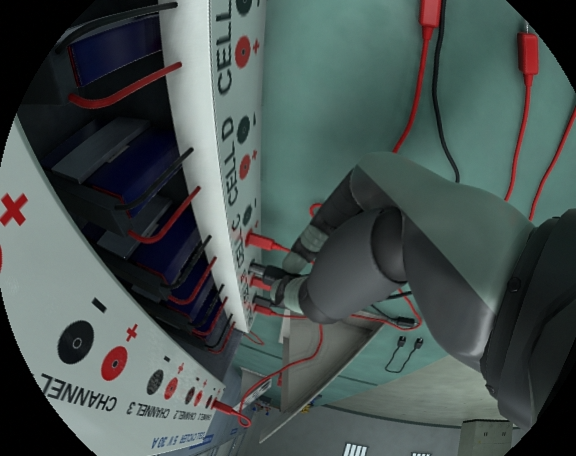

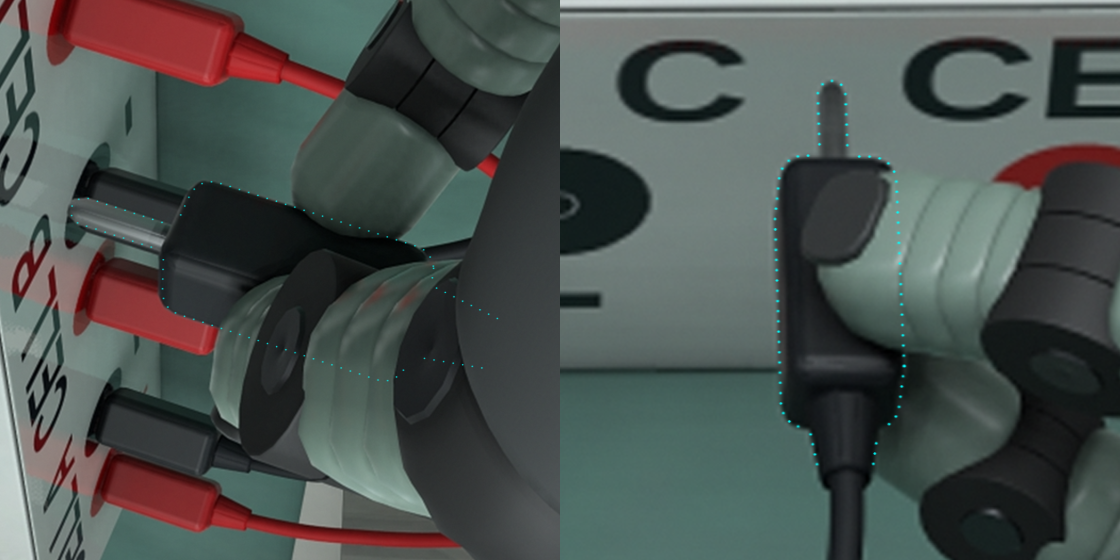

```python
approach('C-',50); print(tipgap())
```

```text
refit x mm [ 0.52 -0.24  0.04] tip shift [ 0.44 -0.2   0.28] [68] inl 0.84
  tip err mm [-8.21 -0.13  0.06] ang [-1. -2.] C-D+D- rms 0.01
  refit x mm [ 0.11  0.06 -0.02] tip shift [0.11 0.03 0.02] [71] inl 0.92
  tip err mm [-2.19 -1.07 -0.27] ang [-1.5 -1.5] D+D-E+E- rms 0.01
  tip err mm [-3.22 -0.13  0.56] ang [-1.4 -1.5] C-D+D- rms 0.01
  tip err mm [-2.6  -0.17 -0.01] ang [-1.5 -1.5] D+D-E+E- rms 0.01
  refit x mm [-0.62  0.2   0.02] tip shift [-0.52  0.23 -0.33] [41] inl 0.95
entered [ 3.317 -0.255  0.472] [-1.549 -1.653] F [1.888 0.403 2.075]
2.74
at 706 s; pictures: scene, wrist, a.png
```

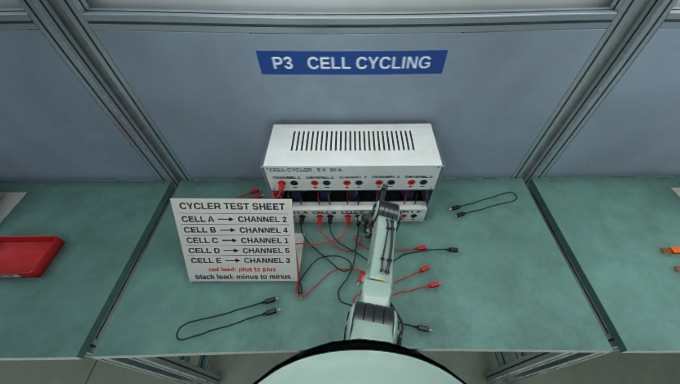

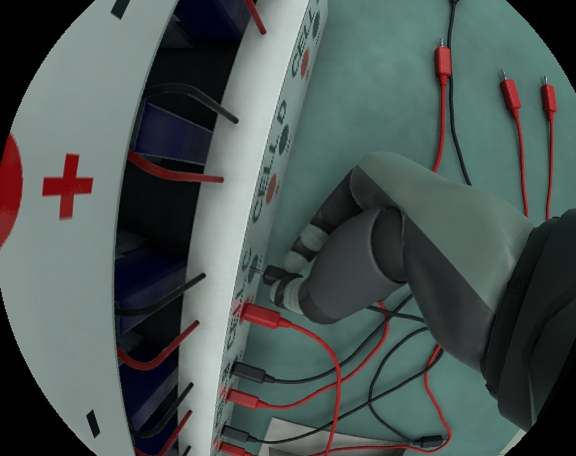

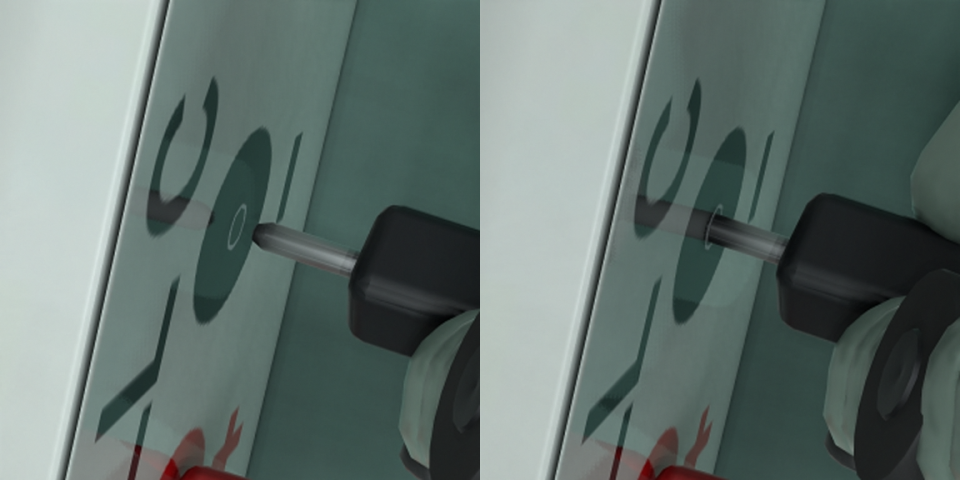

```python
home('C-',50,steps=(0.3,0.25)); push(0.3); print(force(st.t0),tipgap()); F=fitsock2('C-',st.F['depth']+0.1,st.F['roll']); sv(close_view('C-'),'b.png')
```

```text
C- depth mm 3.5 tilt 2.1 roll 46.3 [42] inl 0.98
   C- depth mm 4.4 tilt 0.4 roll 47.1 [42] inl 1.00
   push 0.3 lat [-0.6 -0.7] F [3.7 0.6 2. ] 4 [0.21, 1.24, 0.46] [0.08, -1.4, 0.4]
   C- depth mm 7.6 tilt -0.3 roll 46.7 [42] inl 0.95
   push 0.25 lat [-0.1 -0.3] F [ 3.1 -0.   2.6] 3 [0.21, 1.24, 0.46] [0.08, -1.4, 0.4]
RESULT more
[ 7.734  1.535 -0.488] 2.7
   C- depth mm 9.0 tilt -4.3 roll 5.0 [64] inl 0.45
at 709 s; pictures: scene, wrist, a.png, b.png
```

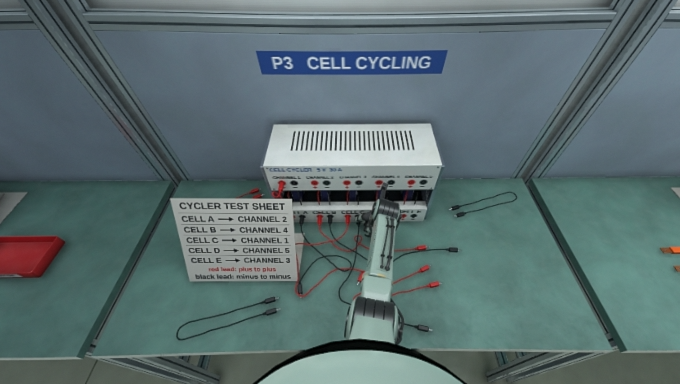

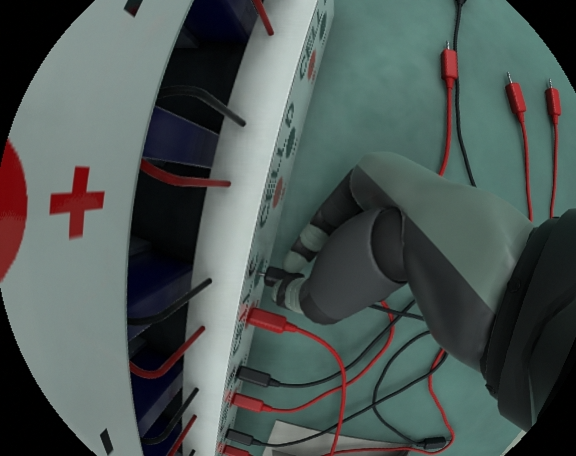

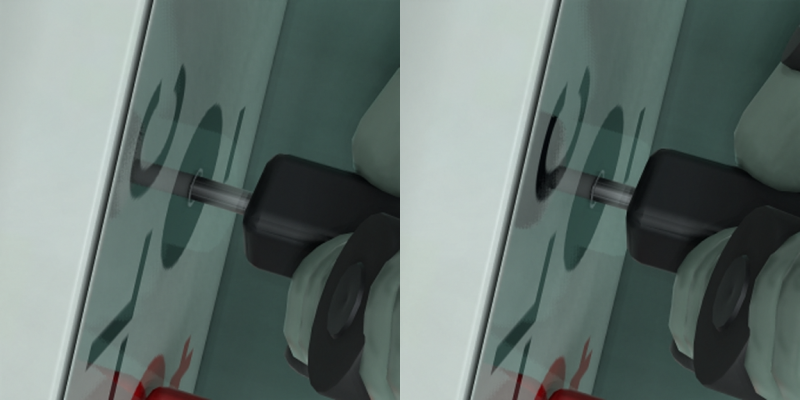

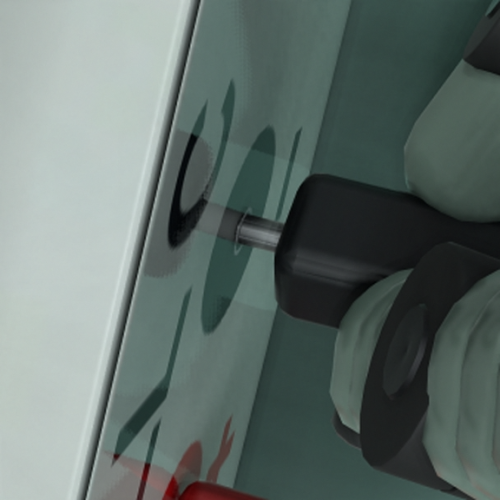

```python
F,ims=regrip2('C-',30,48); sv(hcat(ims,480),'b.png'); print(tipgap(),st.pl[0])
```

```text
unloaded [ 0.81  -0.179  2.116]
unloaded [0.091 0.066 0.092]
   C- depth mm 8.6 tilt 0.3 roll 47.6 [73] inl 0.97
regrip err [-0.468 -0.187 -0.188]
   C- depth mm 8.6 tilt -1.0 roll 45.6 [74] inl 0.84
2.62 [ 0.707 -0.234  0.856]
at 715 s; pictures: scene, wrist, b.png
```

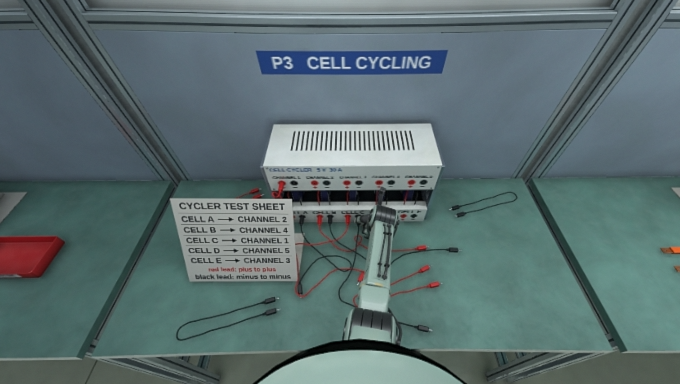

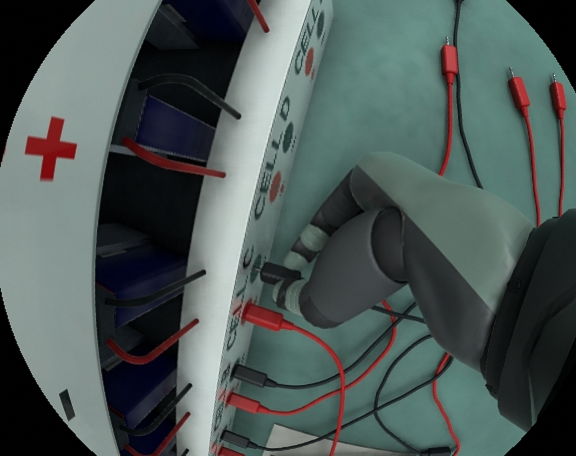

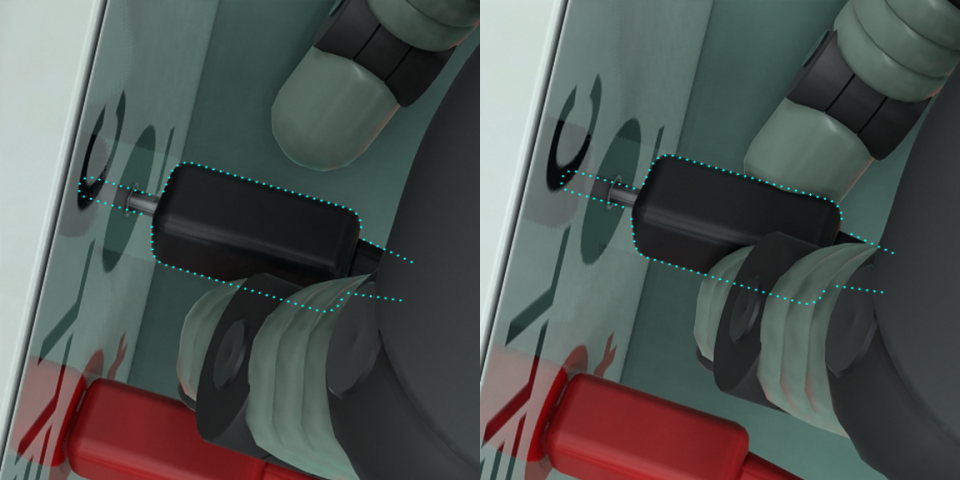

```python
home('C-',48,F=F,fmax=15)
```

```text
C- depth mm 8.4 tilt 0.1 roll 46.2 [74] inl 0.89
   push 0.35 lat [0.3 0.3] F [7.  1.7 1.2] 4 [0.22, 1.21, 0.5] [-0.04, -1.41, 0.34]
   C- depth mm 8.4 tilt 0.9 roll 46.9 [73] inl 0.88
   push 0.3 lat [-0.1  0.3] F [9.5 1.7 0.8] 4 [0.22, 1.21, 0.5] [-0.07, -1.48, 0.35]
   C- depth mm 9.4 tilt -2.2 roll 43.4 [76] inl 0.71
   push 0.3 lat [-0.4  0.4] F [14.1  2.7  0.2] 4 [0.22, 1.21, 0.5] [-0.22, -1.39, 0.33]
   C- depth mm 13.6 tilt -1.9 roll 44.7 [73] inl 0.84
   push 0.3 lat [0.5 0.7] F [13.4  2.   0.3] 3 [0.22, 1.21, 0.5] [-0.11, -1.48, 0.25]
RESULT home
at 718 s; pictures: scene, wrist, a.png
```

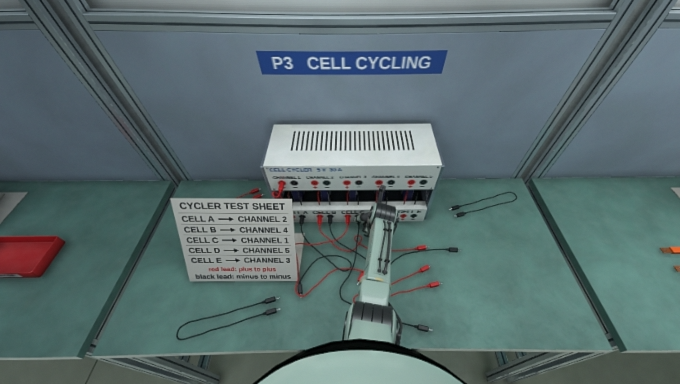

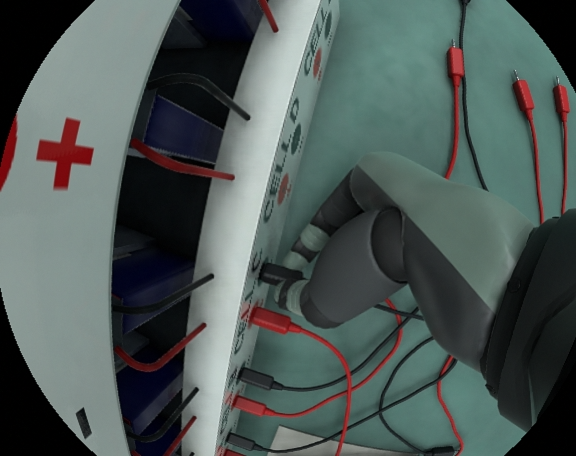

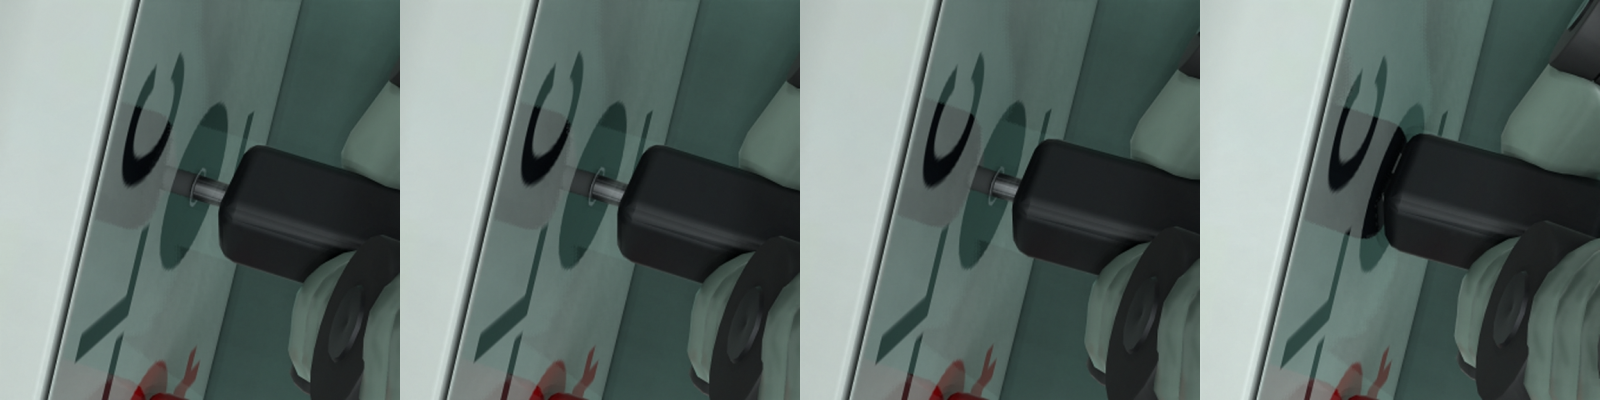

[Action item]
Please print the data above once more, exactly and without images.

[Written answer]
```python
approach('C-',50); print(tipgap())
```

```text
refit x mm [ 0.52 -0.24  0.04] tip shift [ 0.44 -0.2   0.28] [68] inl 0.84
  tip err mm [-8.21 -0.13  0.06] ang [-1. -2.] C-D+D- rms 0.01
  refit x mm [ 0.11  0.06 -0.02] tip shift [0.11 0.03 0.02] [71] inl 0.92
  tip err mm [-2.19 -1.07 -0.27] ang [-1.5 -1.5] D+D-E+E- rms 0.01
  tip err mm [-3.22 -0.13  0.56] ang [-1.4 -1.5] C-D+D- rms 0.01
  tip err mm [-2.6  -0.17 -0.01] ang [-1.5 -1.5] D+D-E+E- rms 0.01
  refit x mm [-0.62  0.2   0.02] tip shift [-0.52  0.23 -0.33] [41] inl 0.95
entered [ 3.317 -0.255  0.472] [-1.549 -1.653] F [1.888 0.403 2.075]
2.74
at 706 s; pictures: scene, wrist, a.png
```




```python
home('C-',50,steps=(0.3,0.25)); push(0.3); print(force(st.t0),tipgap()); F=fitsock2('C-',st.F['depth']+0.1,st.F['roll']); sv(close_view('C-'),'b.png')
```

```text
C- depth mm 3.5 tilt 2.1 roll 46.3 [42] inl 0.98
   C- depth mm 4.4 tilt 0.4 roll 47.1 [42] inl 1.00
   push 0.3 lat [-0.6 -0.7] F [3.7 0.6 2. ] 4 [0.21, 1.24, 0.46] [0.08, -1.4, 0.4]
   C- depth mm 7.6 tilt -0.3 roll 46.7 [42] inl 0.95
   push 0.25 lat [-0.1 -0.3] F [ 3.1 -0.   2.6] 3 [0.21, 1.24, 0.46] [0.08, -1.4, 0.4]
RESULT more
[ 7.734  1.535 -0.488] 2.7
   C- depth mm 9.0 tilt -4.3 roll 5.0 [64] inl 0.45
at 709 s; pictures: scene, wrist, a.png, b.png
```





```python
F,ims=regrip2('C-',30,48); sv(hcat(ims,480),'b.png'); print(tipgap(),st.pl[0])
```

```text
unloaded [ 0.81  -0.179  2.116]
unloaded [0.091 0.066 0.092]
   C- depth mm 8.6 tilt 0.3 roll 47.6 [73] inl 0.97
regrip err [-0.468 -0.187 -0.188]
   C- depth mm 8.6 tilt -1.0 roll 45.6 [74] inl 0.84
2.62 [ 0.707 -0.234  0.856]
at 715 s; pictures: scene, wrist, b.png
```




```python
home('C-',48,F=F,fmax=15)
```

```text
C- depth mm 8.4 tilt 0.1 roll 46.2 [74] inl 0.89
   push 0.35 lat [0.3 0.3] F [7.  1.7 1.2] 4 [0.22, 1.21, 0.5] [-0.04, -1.41, 0.34]
   C- depth mm 8.4 tilt 0.9 roll 46.9 [73] inl 0.88
   push 0.3 lat [-0.1  0.3] F [9.5 1.7 0.8] 4 [0.22, 1.21, 0.5] [-0.07, -1.48, 0.35]
   C- depth mm 9.4 tilt -2.2 roll 43.4 [76] inl 0.71
   push 0.3 lat [-0.4  0.4] F [14.1  2.7  0.2] 4 [0.22, 1.21, 0.5] [-0.22, -1.39, 0.33]
   C- depth mm 13.6 tilt -1.9 roll 44.7 [73] inl 0.84
   push 0.3 lat [0.5 0.7] F [13.4  2.   0.3] 3 [0.22, 1.21, 0.5] [-0.11, -1.48, 0.25]
RESULT home
at 718 s; pictures: scene, wrist, a.png
```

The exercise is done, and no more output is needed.